Name Mariquita

Yard No. 595

Year 1911

Type 19 Metre I.R.

Rig Gaff Cutter

Designer William Fife III

Builder  William Fife & Son, Fairlie

LOA 125′ — 38.10 m

LOD 95′ 2″ — 29.00 m

LWL 63′ — 19.20 m

Beam 5′ 2″ — 17.00 m

Draft 12′ 2″ — 3.70 m

Displacement 69 t

Construction Mahogany on steel frames

Sail No. /

Engine Yanmar 315HP

Ex-name /

First Owner /

Location  United Kingdom


Last restoration 1991, Fairlie Restorations, UK

Information & History

Mariquita – ladybird in Spanish and one of the most iconic yachts in the history of the sport is probably the last 19 Metre in existence and her career spanning over a century and involving something of a resurrection is one of the great maritime stories. Designed and built for industrialist Arthur Stothert by William Fife III, she was launched in 1911 at Fairlie on the Clyde. Fife’s wonderful design was of course fully complemented with the high build quality of his celebrated yard.

In 1915 she was sold, ending up in neutral Norway where she spent the war years. She returned to Great Britain after the war and was brought to West Mersea by Arthur Hempstead, whose firm undertook the decommissioning. Her fine mast was chopped away above the deck, her keel bolts let go and 40 tonnes of lead cut into scrap on the Mersea hard. The hulk of the once beautiful yacht was towed to Woodbridge on the Deben and in 1958 moved to Pin Mill, on the Orwell, remaining there as a house boat for some 30 years. Bow in to the river bank, moored with chains and supported between four very large posts, at high springs she would float, settling again – not always level as the tide went out.

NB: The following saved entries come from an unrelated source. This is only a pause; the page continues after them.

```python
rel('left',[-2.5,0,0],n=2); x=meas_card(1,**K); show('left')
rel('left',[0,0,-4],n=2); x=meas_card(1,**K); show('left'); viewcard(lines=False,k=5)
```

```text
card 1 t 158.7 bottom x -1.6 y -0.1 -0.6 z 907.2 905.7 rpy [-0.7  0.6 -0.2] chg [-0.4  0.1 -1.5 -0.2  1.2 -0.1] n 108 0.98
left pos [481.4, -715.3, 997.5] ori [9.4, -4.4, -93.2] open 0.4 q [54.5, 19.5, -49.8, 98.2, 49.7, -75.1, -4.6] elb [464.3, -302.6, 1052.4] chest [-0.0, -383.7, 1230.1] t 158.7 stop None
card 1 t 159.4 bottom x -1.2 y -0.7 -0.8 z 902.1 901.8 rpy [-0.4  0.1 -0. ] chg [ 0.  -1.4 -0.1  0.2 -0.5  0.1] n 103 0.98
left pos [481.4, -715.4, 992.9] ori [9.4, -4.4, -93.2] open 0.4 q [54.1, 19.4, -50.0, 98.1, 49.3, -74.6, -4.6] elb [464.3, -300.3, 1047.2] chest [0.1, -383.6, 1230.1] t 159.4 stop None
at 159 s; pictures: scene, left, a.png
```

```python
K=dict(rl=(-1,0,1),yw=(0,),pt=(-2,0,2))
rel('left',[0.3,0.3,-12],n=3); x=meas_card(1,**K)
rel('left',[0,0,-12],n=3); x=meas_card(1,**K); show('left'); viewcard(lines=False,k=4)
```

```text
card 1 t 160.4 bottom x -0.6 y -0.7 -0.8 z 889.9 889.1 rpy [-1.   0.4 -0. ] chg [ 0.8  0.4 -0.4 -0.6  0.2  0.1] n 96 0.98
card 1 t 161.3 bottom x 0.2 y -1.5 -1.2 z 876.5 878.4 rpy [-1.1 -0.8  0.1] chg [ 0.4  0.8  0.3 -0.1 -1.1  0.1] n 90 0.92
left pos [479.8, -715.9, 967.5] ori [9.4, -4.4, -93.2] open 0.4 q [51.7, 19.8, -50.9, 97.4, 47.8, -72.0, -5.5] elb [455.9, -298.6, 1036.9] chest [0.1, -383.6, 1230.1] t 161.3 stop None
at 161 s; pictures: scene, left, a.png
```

It was from Pin Mill in 1991 that William Collier and Albert Obrist intervened leading to her landmark restoration at Fairlie Restorations. Taken round to the Hamble on a Thames lighter, work started on the restoration in 2001. After years of painstaking work the restored MARIQUITA finally appeared in 2004. With the restoration, her owners sought not only to save a unique yacht, but also the quality ethos to which she was built and raced originally in 1911. The MARIQUITA project was one of the most professional and well-resourced classic yacht programmes ever undertaken.

Following her re launch she started on a highly successful nine year campaign and was to star in numerous regattas, winning Imperia and looking great alongside the likes of the MOONBEAMs III and IV. Wintering in San Remo MARIQUITA then headed for Greece for 2 months of cruising and race training with the owner. She went on to attend five classic regattas, including the new Porto Rotondo event and the renowned Voiles de St Tropez. In June, 2008 she attended the Fife Regatta on the Clyde and then took part in other regattas on England’s south coast. 2011 marked her centenary with a busy race season with eight more regattas; Ajaccio, Antibes, Barcelona, Palma, Mahon, Monaco, Cannes and St Tropez. In 2012 MARIQUITA visited the UK again for the Westward Cup in Cowes, the Queen’s Diamond Jubilee on the Thames and the Pendennis Cup in Falmouth. She then returned to the Mediterranean for the end of season regattas there.

It was in 2012 however that MARIQUITA was unexpectedly offered for sale. The syndicate that eventually purchased her was helped somewhat by inheriting a number of her existing crew as where everything is done by hand on such a complex yacht working as a team is paramount. Of course it took time for the crew to bed in but by the fourth regatta in Barcelona the skipper George Newman was seeing signs of real improvement. Despite some dramatic conditions in both Mahon and Cannes and some very close racing with her great rivals MOONBEAM IV and CAMBRIA, MARIQUITA arrived in Saint Tropez for the final regatta of the season in good shape with six podium finishes under her belt. Her 2014 season ended with even better results – after winning overall the Big Boat class in the Panerai Grand Prix, MARIQUITA then went on to come second in Les Voiles de St Tropez, behind the mighty gaff schooner ELENA. She is now ready to be passed on to her next custodian.

Fast forward to 2015 to find MARIQUITA locking horns with ELEONORA and SUMURUN once again on the Solent coming out on top during an exciting week of sailing for the Panerai British Classic Week at Cowes. After recording three 1st and two 2nd places her owner and helmsman John Caulcutt was of course delighted with another regatta win saying “The crew have adapted to the windy and tidal Solent conditions this season with great skill. MARIQUITA has performed really well – I couldn’t be happier with another successful week on the water”.